Pourquoi un livre sur Boko Haram ?
Je me suis rendu compte que les premières questions qu’on vous pose en général quand vous parlez de Boko Haram, c’est "d’où vient-il ?", "qu’est-ce qu’il veut faire ?", etc. J’ai essayé de répondre en adoptant une démarche compréhensive, m’appuyant sur les textes fondateurs du mouvement, les documents produits par ce mouvement même, les enregistrements sonores et les sermons pour que le public puisse comprendre véritablement les tenants et aboutissants de ce mouvement.
La mendicité des talibés est perçue comme un terreau fertile pour des mouvements comme Boko Haram, qui pourraient y recruter leurs futurs adeptes. Êtes-vous de cet avis ?
Il ne faut pas tomber dans cet amalgame. Les talibés et les écoles coraniques sénégalaises ne sont pas une menace pour la sécurité de ce pays. Il y a certaines ONG qui n’ont fait aucune étude de terrain et qui s’adonnent à des conclusions hâtives. Il faut que cela s’arrête. L’enseignement coranique est plus vieux dans ce pays que l’enseignement dit officiel. Il faut quand même respecter cet enseignement. Il faut quand même l’organiser. Il faut les aider à mieux s’organiser. Mais il ne faut pas faire d’amalgame entre les talibés, les talibans, Boko Haram… Cet enseignement est un enseignement pacifique basé la plupart du temps sur la vision soufi de l’islam qui cultive l’humilité, qui cultive la tolérance et qui a donné à ce pays de grands érudits et qui font la fierté de l’islam au Sénégal et en Afrique.
Comment venir finalement à bout de Boko Haram ?
La guerre contre terrorisme ne va pas se gagner avec les armes et avec la violence. La guerre contre le terrorisme commence par une prévention des sources de frustrations et de révoltes des jeunes. Je veux dire que les deux armes les plus redoutables contre le terrorisme sont aujourd’hui des systèmes éducatifs performants formant des esprits éclairés, mais aussi la justice sociale basée sur la bonne gouvernance et la démocratie et non seulement la démocratie électoraliste, mais une démocratie qui se ressent jusque dans la répartition des richesses et l’éradication sociale.
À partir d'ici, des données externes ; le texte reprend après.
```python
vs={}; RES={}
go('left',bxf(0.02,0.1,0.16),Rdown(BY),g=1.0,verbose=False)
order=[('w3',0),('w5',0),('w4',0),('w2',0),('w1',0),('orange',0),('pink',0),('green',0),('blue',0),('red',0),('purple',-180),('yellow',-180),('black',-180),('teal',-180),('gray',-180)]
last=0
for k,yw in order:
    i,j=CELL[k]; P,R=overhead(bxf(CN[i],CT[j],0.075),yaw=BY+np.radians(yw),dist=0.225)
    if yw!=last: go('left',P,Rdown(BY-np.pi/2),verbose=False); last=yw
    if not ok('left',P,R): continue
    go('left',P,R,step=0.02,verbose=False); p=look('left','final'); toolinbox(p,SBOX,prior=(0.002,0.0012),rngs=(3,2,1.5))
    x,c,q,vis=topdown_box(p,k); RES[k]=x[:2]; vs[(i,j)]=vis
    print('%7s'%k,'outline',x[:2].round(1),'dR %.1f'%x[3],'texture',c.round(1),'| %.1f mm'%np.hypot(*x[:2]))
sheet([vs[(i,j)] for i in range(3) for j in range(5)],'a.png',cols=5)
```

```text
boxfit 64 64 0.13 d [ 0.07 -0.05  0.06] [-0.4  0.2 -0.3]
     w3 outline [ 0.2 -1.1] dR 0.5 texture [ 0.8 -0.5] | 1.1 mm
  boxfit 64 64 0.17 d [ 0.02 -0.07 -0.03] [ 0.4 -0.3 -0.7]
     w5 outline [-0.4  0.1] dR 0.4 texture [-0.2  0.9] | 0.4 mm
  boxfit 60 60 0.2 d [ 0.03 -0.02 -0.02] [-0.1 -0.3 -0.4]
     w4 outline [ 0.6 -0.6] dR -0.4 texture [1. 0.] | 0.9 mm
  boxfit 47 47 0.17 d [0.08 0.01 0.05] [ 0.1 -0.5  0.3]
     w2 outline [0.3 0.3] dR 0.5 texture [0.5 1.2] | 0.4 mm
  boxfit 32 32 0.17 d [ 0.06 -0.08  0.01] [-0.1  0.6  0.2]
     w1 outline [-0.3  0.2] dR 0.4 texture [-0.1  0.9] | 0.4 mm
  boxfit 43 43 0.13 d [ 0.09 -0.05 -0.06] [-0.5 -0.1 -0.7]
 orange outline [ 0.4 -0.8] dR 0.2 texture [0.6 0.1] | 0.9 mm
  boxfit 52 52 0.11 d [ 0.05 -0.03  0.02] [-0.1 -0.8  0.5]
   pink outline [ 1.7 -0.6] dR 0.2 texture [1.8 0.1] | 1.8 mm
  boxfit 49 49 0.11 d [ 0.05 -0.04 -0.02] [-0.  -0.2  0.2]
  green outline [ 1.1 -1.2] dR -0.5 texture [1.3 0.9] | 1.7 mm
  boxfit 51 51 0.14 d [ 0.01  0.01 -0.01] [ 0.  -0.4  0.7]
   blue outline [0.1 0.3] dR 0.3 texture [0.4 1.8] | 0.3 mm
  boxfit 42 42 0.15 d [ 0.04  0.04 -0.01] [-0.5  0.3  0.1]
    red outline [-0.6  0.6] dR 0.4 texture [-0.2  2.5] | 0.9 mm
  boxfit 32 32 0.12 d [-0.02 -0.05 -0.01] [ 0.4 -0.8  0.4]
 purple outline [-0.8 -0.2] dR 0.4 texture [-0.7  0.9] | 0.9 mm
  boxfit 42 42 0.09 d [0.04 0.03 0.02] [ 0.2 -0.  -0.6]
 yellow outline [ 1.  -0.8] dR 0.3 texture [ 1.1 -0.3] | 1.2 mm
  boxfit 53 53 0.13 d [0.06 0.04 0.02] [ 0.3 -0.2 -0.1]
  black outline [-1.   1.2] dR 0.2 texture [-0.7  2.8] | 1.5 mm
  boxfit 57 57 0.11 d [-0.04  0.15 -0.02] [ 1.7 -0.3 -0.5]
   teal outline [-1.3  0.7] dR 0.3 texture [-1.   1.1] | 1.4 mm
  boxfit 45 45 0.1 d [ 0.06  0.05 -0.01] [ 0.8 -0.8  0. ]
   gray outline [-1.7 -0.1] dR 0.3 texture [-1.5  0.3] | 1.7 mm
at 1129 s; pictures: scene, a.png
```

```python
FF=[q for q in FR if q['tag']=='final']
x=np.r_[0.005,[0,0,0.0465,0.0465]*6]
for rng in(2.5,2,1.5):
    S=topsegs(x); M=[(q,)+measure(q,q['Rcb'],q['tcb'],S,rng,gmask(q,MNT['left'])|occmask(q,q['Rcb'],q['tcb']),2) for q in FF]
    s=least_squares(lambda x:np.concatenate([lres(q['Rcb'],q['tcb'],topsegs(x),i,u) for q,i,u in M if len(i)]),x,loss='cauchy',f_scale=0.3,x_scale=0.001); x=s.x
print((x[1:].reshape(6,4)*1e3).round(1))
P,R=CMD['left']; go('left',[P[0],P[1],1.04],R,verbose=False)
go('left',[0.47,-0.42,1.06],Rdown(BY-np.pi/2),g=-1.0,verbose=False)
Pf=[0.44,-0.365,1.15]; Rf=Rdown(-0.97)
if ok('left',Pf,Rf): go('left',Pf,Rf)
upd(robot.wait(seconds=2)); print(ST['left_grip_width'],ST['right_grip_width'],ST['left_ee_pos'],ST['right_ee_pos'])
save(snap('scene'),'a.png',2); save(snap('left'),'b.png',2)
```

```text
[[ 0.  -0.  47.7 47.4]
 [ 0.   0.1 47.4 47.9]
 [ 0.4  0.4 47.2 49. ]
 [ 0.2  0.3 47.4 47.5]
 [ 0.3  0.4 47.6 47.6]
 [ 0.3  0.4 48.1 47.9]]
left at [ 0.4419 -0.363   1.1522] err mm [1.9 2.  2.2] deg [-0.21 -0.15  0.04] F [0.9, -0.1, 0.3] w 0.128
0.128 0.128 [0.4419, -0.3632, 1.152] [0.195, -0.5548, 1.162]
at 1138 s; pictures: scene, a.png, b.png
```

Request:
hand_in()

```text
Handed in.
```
Il faudra aussi, selon certains spécialistes, venir à bout de la dualité du système éducatif. Etes-vous d’accord ?
Il y a cette dualité du système éducatif que l’Etat doit essayer de régler- des mesures ont été prises-, mais je pense qu’on doit fournir encore plus d’efforts pour que l’outil de socialisation par excellence qui est l’école soit quelque chose d’uniformisé pour qu’on n’ait pas le choc entre des élites, un choc entre des manières de voir qui peuvent se répercuter négativement sur la cohésion nationale.
En clair il faut essayer de vaincre très tôt l’idéologie défendue par des mouvements comme Boko Haram ?
L’idéologie se combat par l’idéologie. C’est-à-dire que les groupes islamistes radicaux prospèrent là où il y a un vide par rapport à des formes de socialisation sécularisées. Là où l’Etat est absent, là où l’école est absente, il faudra restaurer ces cadres de socialisation alternatives pour ne pas laisser le champs libre à ces marchants d’illusion.
Boko Haram a fait allégeance à Al Qaeda. Est-ce la preuve que le mouvement islamiste nigérian est en difficulté ?
Abubakar Shekau a fait cette allégeance dans un moment critique du mouvement, où il était retranché dans ces dernières positions. L’autre chose, c’est que cette allégeance vise à justifier encore cet engagement, pour dire que l’action de Boko Haram s’inscrivait dans un jihadisme international qui avait ses sources dans l’Etat islamique, dans ce que Daesh est en train de faire en Irak et en Syrie avec Abubakar Al bagadadi.